Former Union minister Arif Mohammed Khan explains why he supports the Uniform Civil Code.

Shah Bano Shouldn’t Be Repeated: Arif Mohammed Khan On Uniform Civil Code
Photograph by Suresh K. Pandey
Shah Bano Shouldn’t Be Repeated: Arif Mohammed Khan On Uniform Civil Code
outlookindia.com
2019-08-30T11:13:45+0530

Former Union minister Arif Mohammed Khan explains why he supports the Uniform Civil Code. Excerpts from an interview with Preetha Nair:

How feasible is the idea of a uniform family law applicable to all Indians?

Article 44 of the Constitution says: “The State shall endeavour to secure for citizens a Uniform Civil Code (UCC) throughout the territory of India.” This is a directive principle­—not judicially enforceable, but fundamental to governance. It means the government should use all its resources to educate people and mobilise public opinion so these principles may be enacted into laws. It is their constitutional obligation, which is not the same as imposing something on people. We must realise our duty and not try to traverse in the opposite direction as had happened in 1986 in the Shah Bano case.

Opposition parties say the BJP wants to ­extend the Hindu code to all communities?

Those who are in Opposition today were in power most of the time since independence. If they don’t see the UCC as a constitutional principle, then why did they not delete it as the Muslim Personal Law Board (MPLB) has repeatedly demanded? If and when it’s ena­cted, the UCC can’t have room for religious practices repugnant to women’s dignity.

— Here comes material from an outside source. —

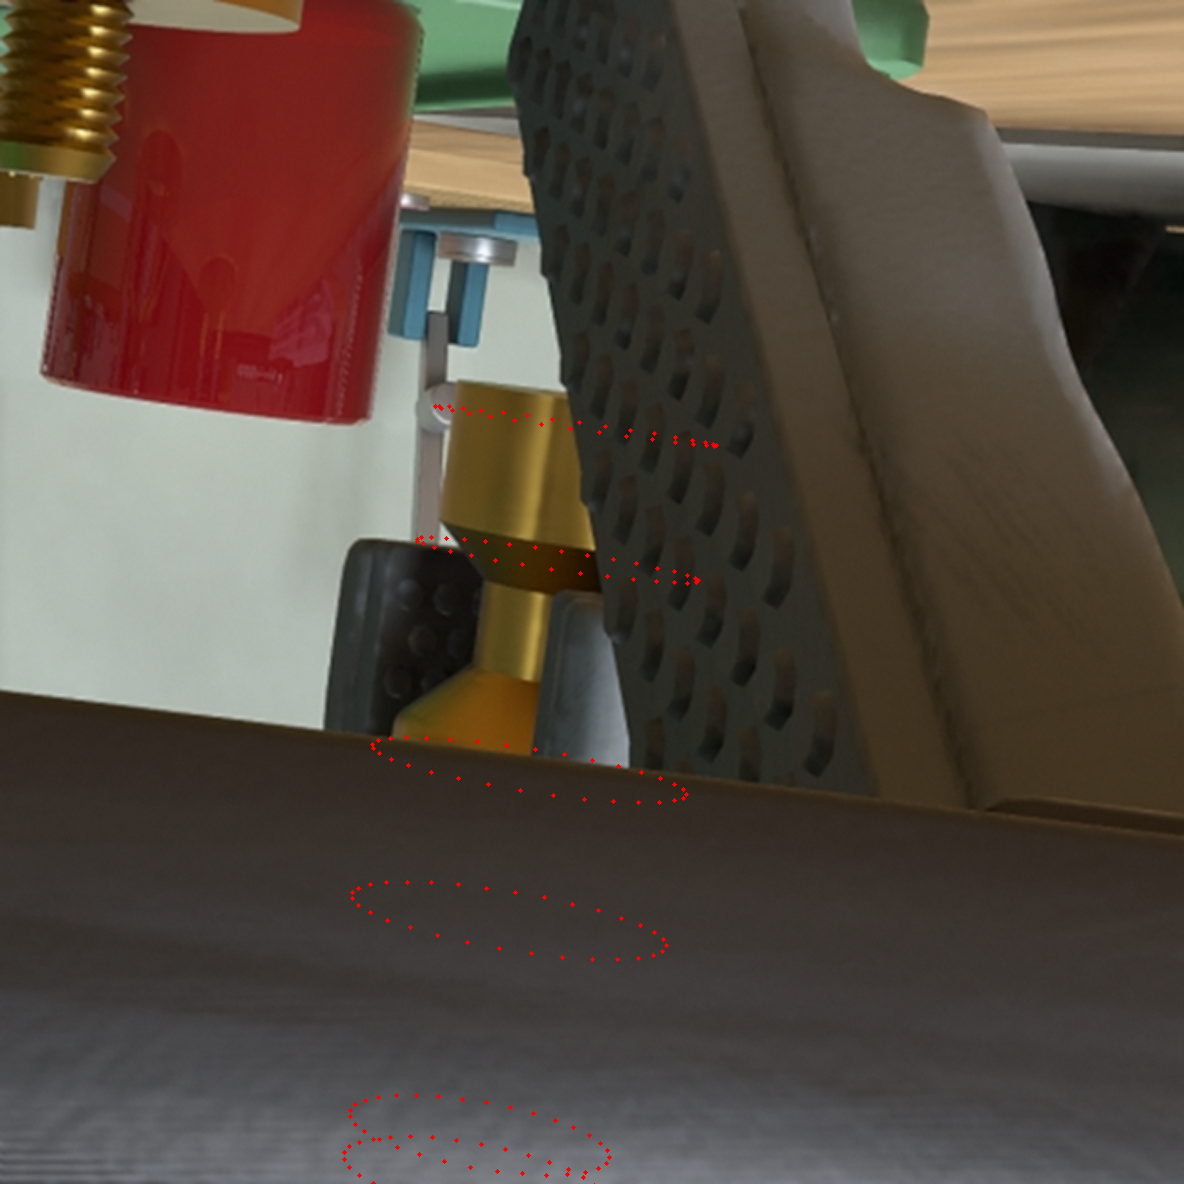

Critics say that if the BJP is serious about introducing a UCC, it must adopt a principled stand against all religion-based laws.

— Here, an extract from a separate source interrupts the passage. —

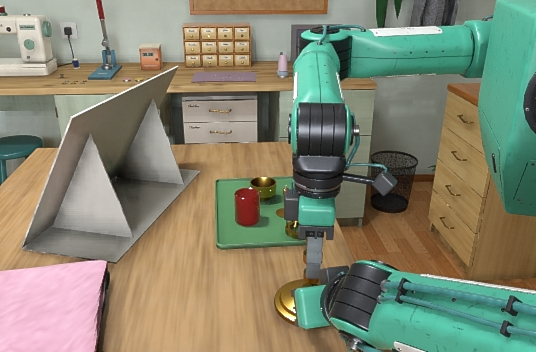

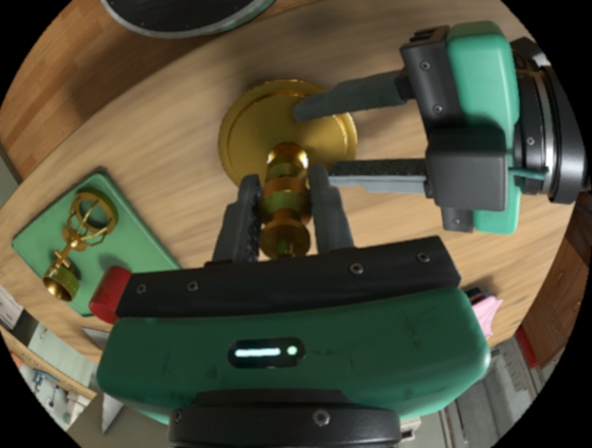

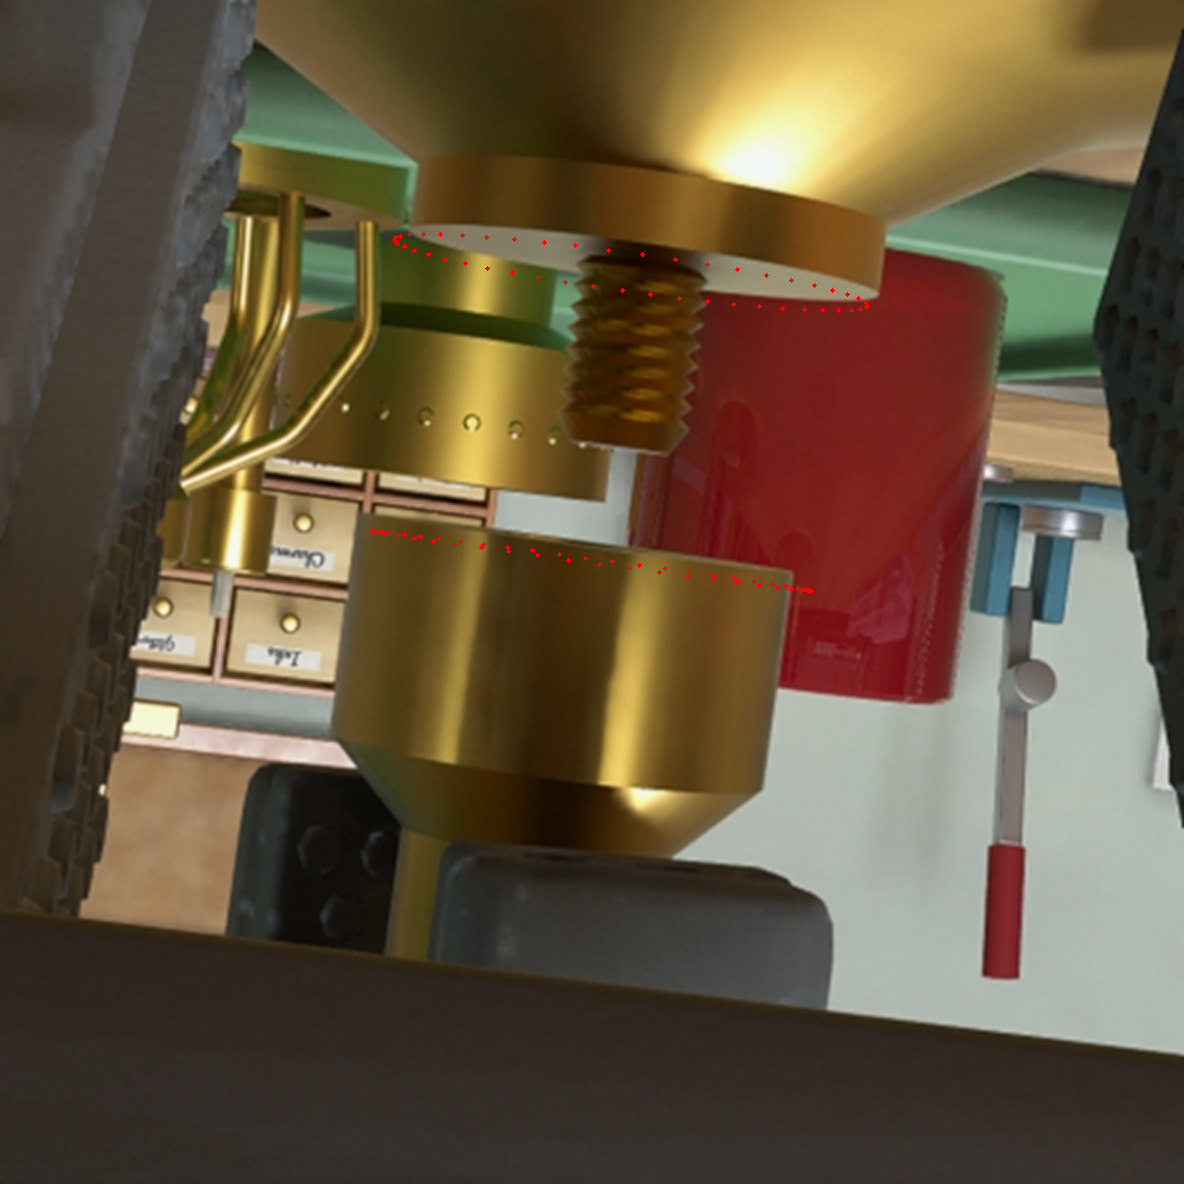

Enacting a law banning triple talaq is an exe­rcise in reforming the existing law as laid down by British judges and followed by our judiciary after independence. But the MPLB employed all resources to stall it. Ask the MPLB and their supporters to give their suggestions. If their proposals to reform rel­igious law are in conformity with the fundamental rights enshrined in the Constitution and its spirit, then I would support them.

Muslim personal law has some better ­practices than Hindu law.

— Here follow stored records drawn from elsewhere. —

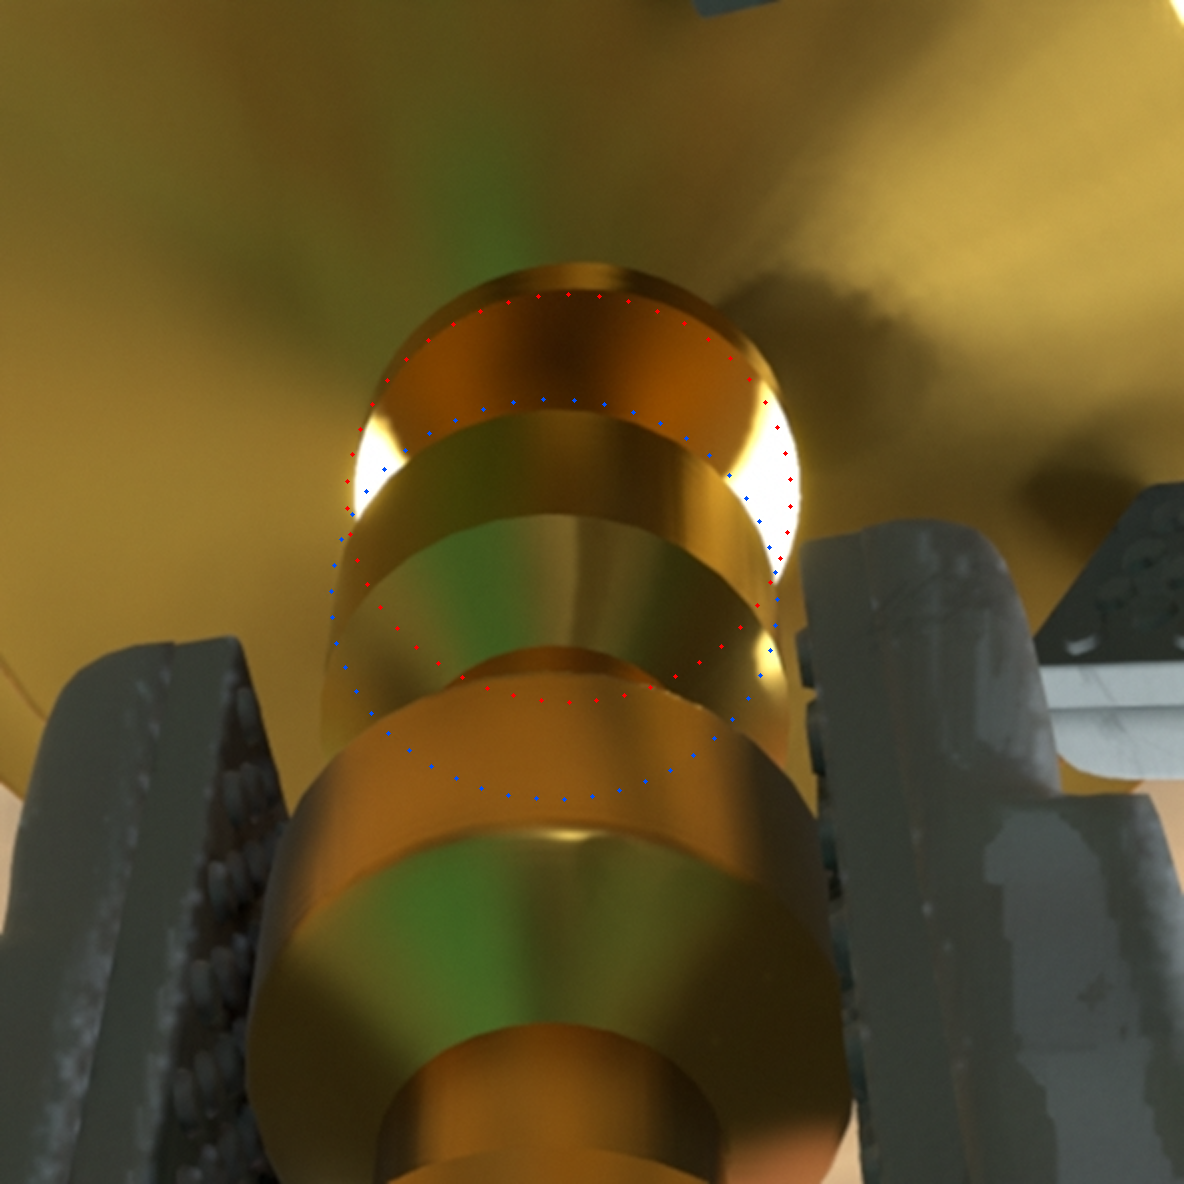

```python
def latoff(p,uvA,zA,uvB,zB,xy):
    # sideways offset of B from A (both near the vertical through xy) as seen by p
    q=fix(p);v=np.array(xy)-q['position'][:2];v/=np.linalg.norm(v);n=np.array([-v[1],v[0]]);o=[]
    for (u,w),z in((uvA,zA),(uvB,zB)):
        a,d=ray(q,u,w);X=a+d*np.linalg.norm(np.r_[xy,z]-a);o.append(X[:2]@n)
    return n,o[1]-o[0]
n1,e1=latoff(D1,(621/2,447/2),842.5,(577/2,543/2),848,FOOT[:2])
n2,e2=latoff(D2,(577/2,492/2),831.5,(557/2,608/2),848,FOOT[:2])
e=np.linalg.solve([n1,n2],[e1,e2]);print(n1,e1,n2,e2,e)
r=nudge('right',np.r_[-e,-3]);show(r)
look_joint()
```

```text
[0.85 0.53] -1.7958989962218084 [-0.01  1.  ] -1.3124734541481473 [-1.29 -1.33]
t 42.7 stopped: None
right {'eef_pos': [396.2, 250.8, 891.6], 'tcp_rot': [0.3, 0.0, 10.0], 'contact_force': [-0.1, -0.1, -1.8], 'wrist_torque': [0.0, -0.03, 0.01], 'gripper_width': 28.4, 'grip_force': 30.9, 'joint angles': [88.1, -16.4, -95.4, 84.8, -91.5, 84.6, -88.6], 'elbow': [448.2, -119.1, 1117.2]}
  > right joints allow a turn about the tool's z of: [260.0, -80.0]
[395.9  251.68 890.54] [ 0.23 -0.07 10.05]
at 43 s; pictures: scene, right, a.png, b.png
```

Legally speaking, even Hindu marriage is a contract today as the law recognises the right of spouses to seek divorce. Divorce was unknown in Hindu law. The Hindu code recognises the right of females in their father’s property. There may be lacunae in its implementation among both Hindus and Muslims. Stridhan is exclusive property of woman as is mehr among Muslims. The Hindu code is largely not based on religious scriptures. In matters of divorce and right to inherit property, it can be compared with any modern piece of legislation. Of course, there is scope for further improvement in light of the experience of the past more than six decades..

Polygamy cases among Hindus are way higher than in other communities.

These claims are made without any basis or authentic study. Go to any family court and you will find it packed with Muslim women. Because in all other communities the issues that arise as a result of divorce are settled before divorce becomes final, while among Muslims, particularly among the low-income groups where triple talaq is rampant, the div­orce become final immediately and then litigation starts to sort out the related issues. Secondly, why should the arbitrary and absolute right to dissolve marriage by three pronouncements be available to Indian Muslim men when it has been banned by every other Muslim society. Think about the adverse impact it has on young Muslim girls, who, while growing up, are made aware of this arbitrary right of their future husbands. I thank PM Narendra Modi for having banned it. If there are wrong practices in other communities, then the remedy lies in fighting against them and not to support triple talaq on that basis. Let these people come forward and demand reforms, and many people like me would give them full support.